Die Schwarz-Weißen stehen kurz vor dem finanziellen Aus, doch die Klubverantwortlichen beziehen keine Stellung (RS berichtete). Ein unzumutbarer Zustand.

Doch ein Mann besitzt Courage. Klaus Imort. Der 69-Jährige hat gerade sein Amt im Aufsichtsrat niedergelegt, weil hinter den Kulissen das blanke Chaos herrsche. Dabei ist Imort kampferprobt. Von 1983 bis 1993 führte er den STV Horst-Emscher, trainierte als B-Lizenzinhaber unter anderem Olaf Thon und Peter Neururer. 1999 kam er zum „Uhlenkrug“, war bis 2002 zweiter Vorsitzender. Nach einer dreijährigen Pause packte ihn erneut das Fieber und Imort arbeitete bis 2009 im Aufsichtsrat.

Danach stand er in den neugegründeten Arbeitskreisen mit Rat und Tat zur Verfügung, ehe er sich wieder im Aufsichtsrat engagierte, weil der Vorsitzende Georg von Wick ihm sagte, dass alles besser werde und er einen Großsponsor hätte.

Warum der A-Lizenzinhaber des Vereinsmanagerscheins trotzdem die Brocken hingeworfen, wer in seinen Augen Schuld an der Misere hat und weshalb er nicht glaubt, dass die drohende Insolvenz abgewendet werden kann, erklärt Imort pünktlich vor der Jahreshauptversammlung am Mittwoch, 19. Dezember, im RS-Interview.

Klaus Imort, warum haben Sie aufgehört?

Die Leute an der Vereinsspitze sind keine Essener, die eine Bindung zum Verein haben.
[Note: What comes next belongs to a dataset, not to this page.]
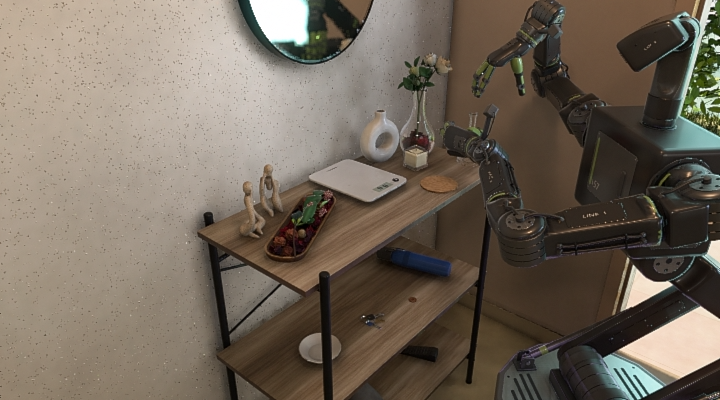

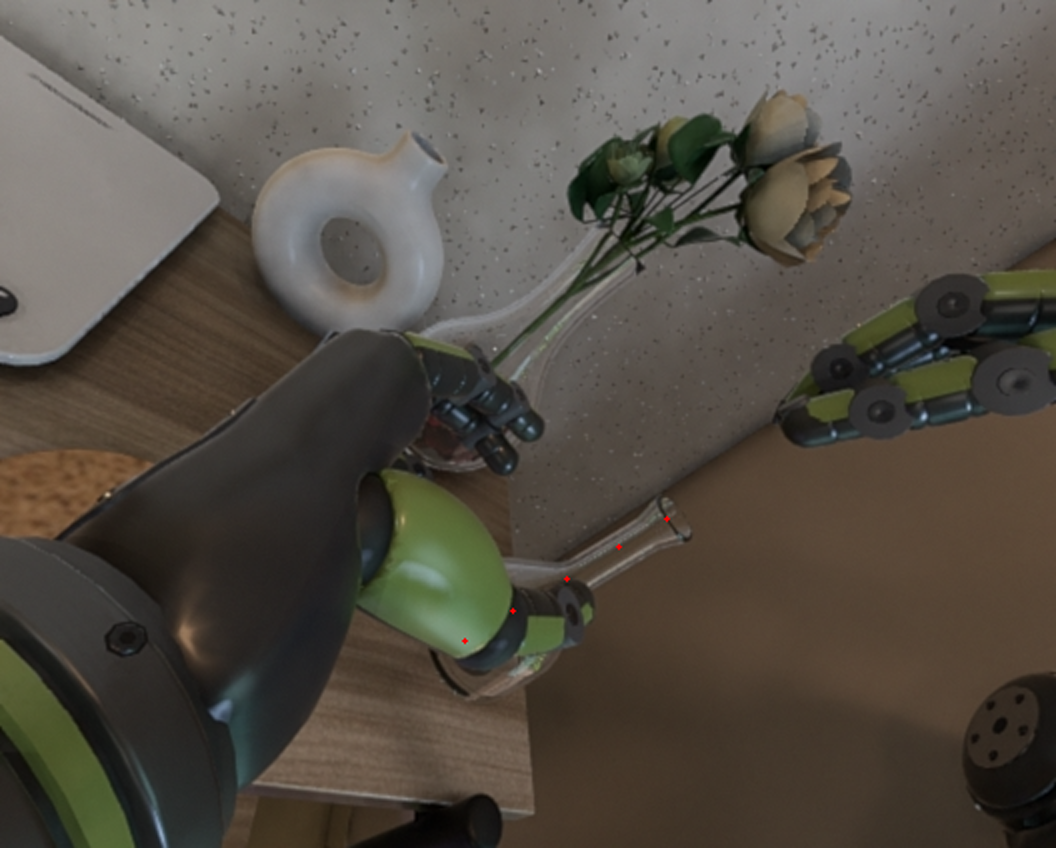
Wenn ich aber ein solches Amt übernehme, muss ich mich mit dem Klub identifizieren. Deshalb interessiert sie auch nicht, was gerade passiert. Sie wollen nur ein Amt bekleiden und das kann ich nicht tolerieren.

Wann begann das Chaos?

Als Manfred Kuhmichel vor rund zehn Jahren erster Vorsitzender wurde. Den Titel Vorstandsvorsitzender darf man nicht nur mit sich herumtragen, sondern man muss ihn mit Leben füllen. Er hat sich aber nicht so gekümmert, wie man es von einem Vorsitzender erwarten kann und muss. Seit dem auch noch Heinz Hofer und Toni Pointinger aus dem Verein gemobbt wurden, ist der Absturz des ETB vorgegeben. Die Sponsoren, die auf die beiden fixiert waren, haben sich zurückgezogen. Seither werden rote Zahlen geschrieben, weil die Neuen keinen Ersatz gefunden haben.

Wen meinen Sie genau?

Ich meine neben Kuhmichel den Aufsichtsratsvorsitzenden Georg von Wick. Er hat nur auswärtige Freunde um sich geschart, die nicht kritisch nachfragen, sondern alles durchwinken. So auch den von Herrn von Wick nicht ordnungsgemäßen Haushaltsplan. Als er uns im Februar die Zahlen für diese Saison gezeigt hat, habe ich sofort dagegen gewettert, weil sie utopisch und viel zu hoch waren. Normalerweise ist der Plan zu 90 Prozent sicher und zehn Prozent sind Planzahlen. Bei ihm war es genau umgekehrt. Das schlägt sich jetzt nieder, denn die wirklich generierte Kohle ist schon nach drei Monaten weg. Wenn PR-Mann Thomas Ebeling dann aber sagt, dass es Altlasten seien, ist es falsch. Es sind Junglasten, die die genannten Personen zu vertreten haben.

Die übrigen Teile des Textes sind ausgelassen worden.